É noite; o astro saudoso Rompe a custo um plúmbeo céu, Tolda-lhe o rosto formoso Alvacento, húmido véu: Traz perdida a cor de prata, Nas águas não se retrata, Não beija no campo a flor, Não traz cortejo de estrelas, Não fala d'amor às belas, Não fala aos homens d'amor.
Meiga lua! os teus segredos Onde os deixaste ficar? Deixaste-os nos arvoredos Das praias d'além do mar? Foi na terra tua amada, Nessa terra tão banhada Por teu límpido clarão? Foi na terra dos verdores, Na pátria dos meus amores, Pátria do meu coração?
Oh! que foi!. .. deixaste o brilho Nos montes de Portugal, Lá onde nasce o tomilho, Onde há fontes de cristal; Lá onde viceja a rosa, Onde a leve mariposa Se espaneja à luz do sol; Lá onde Deus concedera Que em noites de Primavera Se escutasse o rouxinol.

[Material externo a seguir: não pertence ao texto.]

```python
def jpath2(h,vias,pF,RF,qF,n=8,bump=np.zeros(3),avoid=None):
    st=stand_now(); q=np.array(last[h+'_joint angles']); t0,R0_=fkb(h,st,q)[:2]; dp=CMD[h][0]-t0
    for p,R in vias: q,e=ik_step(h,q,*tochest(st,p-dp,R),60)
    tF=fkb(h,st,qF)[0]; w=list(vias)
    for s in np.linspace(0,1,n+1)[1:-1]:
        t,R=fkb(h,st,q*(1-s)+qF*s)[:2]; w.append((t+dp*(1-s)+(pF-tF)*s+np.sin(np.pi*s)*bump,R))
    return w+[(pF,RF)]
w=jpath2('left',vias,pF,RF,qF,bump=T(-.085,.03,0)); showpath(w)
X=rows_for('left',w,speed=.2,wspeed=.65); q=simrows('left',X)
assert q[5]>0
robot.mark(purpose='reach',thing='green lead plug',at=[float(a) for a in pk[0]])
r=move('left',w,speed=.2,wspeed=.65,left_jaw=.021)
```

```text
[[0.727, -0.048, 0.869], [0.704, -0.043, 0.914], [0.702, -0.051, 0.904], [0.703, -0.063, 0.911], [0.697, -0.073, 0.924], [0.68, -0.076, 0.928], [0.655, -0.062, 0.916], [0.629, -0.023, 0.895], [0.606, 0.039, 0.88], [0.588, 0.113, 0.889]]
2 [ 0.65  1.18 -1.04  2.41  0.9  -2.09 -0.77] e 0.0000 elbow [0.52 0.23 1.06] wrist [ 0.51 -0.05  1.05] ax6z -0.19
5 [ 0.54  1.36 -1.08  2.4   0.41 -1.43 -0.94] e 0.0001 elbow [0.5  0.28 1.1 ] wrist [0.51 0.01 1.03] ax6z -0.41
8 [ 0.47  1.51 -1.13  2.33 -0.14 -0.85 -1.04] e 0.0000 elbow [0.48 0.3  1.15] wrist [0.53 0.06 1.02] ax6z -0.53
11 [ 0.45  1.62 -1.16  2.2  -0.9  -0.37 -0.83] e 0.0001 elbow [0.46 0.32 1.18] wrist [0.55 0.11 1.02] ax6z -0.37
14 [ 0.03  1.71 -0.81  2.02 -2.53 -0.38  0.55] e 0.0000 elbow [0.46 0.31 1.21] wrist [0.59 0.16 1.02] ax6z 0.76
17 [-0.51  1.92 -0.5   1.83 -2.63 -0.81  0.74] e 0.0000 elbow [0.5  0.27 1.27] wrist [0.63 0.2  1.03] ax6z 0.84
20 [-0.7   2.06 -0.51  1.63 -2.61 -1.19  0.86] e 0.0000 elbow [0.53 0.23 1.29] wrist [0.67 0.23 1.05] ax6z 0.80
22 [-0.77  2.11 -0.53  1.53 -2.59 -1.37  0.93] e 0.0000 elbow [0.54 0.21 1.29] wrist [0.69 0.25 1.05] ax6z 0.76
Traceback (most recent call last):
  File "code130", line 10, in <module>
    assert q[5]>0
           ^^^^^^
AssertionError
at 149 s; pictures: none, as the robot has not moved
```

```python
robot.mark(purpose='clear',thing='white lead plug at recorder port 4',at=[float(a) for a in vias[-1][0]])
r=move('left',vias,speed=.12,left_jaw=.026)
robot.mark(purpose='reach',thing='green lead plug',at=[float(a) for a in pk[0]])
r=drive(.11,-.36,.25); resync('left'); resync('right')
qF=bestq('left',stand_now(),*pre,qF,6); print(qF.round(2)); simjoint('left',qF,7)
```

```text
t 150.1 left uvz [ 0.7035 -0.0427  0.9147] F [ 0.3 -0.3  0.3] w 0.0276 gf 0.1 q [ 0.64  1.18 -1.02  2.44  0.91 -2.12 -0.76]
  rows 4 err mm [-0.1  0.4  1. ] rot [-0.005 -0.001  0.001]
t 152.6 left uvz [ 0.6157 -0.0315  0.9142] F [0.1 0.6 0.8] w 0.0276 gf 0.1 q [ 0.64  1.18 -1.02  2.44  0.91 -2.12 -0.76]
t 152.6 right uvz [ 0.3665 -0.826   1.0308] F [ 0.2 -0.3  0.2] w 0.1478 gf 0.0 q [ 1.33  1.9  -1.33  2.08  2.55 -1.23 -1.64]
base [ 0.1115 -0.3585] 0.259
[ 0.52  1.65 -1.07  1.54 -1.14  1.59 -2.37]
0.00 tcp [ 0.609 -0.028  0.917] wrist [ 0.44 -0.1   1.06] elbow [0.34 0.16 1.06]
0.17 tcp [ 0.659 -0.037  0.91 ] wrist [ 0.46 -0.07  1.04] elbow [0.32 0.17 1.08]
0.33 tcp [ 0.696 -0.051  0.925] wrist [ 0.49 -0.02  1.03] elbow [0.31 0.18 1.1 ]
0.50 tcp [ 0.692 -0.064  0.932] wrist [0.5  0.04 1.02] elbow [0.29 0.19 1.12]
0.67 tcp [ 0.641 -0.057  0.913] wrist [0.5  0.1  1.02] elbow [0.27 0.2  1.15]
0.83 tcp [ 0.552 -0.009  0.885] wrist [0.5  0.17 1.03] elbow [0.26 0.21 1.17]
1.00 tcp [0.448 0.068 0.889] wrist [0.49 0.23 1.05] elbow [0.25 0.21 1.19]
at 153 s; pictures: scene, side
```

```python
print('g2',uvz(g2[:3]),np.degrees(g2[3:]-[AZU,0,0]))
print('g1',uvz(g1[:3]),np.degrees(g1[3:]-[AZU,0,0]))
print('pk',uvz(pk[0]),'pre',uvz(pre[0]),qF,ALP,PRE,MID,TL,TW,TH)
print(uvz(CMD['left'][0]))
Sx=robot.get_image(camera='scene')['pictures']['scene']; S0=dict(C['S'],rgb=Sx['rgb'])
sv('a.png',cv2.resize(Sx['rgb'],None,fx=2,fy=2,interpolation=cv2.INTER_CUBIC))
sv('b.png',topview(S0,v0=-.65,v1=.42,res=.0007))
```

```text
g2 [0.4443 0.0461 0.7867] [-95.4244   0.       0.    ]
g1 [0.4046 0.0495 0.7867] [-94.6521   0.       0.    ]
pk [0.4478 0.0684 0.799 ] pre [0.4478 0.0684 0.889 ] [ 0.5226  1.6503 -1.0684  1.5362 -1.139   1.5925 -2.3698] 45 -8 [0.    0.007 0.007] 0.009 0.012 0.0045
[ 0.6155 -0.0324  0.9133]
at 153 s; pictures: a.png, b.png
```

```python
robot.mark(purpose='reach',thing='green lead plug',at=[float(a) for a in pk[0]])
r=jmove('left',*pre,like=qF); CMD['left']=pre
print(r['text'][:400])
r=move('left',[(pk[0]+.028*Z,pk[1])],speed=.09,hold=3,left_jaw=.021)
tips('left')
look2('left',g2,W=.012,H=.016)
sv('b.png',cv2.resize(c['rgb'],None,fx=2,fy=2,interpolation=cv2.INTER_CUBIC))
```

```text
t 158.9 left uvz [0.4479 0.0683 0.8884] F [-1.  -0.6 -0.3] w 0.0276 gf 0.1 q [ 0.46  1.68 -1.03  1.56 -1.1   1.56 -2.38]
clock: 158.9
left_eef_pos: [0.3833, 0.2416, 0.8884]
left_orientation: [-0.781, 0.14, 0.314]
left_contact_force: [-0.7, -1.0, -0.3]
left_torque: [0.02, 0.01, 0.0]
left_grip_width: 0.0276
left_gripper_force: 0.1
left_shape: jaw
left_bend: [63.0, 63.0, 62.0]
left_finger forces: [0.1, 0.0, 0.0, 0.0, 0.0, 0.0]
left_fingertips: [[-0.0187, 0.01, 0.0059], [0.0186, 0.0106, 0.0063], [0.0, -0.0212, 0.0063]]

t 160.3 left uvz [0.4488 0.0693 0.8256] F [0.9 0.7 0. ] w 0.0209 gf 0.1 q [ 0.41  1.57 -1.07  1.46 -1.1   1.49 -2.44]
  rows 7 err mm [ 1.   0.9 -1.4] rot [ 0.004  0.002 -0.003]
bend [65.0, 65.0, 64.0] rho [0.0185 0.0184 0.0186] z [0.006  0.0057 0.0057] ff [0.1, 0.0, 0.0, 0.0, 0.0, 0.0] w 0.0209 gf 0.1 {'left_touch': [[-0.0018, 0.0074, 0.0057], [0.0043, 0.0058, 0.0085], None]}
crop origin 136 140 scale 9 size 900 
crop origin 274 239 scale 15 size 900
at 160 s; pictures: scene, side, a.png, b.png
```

Tu vens, ó lua, tu deixas Talvez há pouco o país, Onde do bosque as madeixas Já têm um flóreo matiz; Amaste do ar a doçura, Do azul céu a formosura, Das águas o suspirar; Como hás-de agora entre gelos Dardejar teus raios belos, Fumo e névoa aqui amar?
Quem viu as margens do Lima, Do Mondego os salgueirais, Quem andou por Tejo acima, Por cima dos seus cristais, Quem foi ao meu pátrio Douro, Sobre fina areia d'ouro, Raios de prata esparzir, Não pode amar outra terra" Nem sob o céu d'Inglaterra Doces sorrisos sorrir.
Das cidades a princesa Tens aqui; mas Deus, igual Não quis dar-lhe essa lindeza Do teu e meu Portugal; Aqui, a indústria e as artes, Além, de todas as partes, A natureza sem véu; Aqui, oiro e pedrarias, Ruas mil, mil arcarias, Além, a terra e o céu!
Vastas serras de tijolo, Estátuas, praças sem fim Retalham, cobrem o solo, Mas não me encantam a mim; Na minha pátria, uma aldeia, Por noites de lua cheia, É tão bela e tão feliz! ... Amo as casinhas da serra, Co'a lua da minha terra, Nas terras do meu país.
Eu e tu, casta deidade, Padecemos igual dor, Temos a mesma saudade, Sentimos o mesmo amor: Em Portugal, o teu rosto, De riso e luz é composto, Aqui, triste e sem clarão; Eu lá, sinto-me contente, Aqui, 'lembrança pungente Faz-me negro o coração.
Eia, pois, ó astro amigo, Voltemos aos puros céus, Leva-me, ó lua, contigo Preso num raio dos teus; Voltemos ambos, voltemos, Que nem eu, nem tu podemos Aqui ser quais Deus nos fez; Terás brilho, eu terei vida, Eu já livre, e tu despida Das nuvens do céu inglês.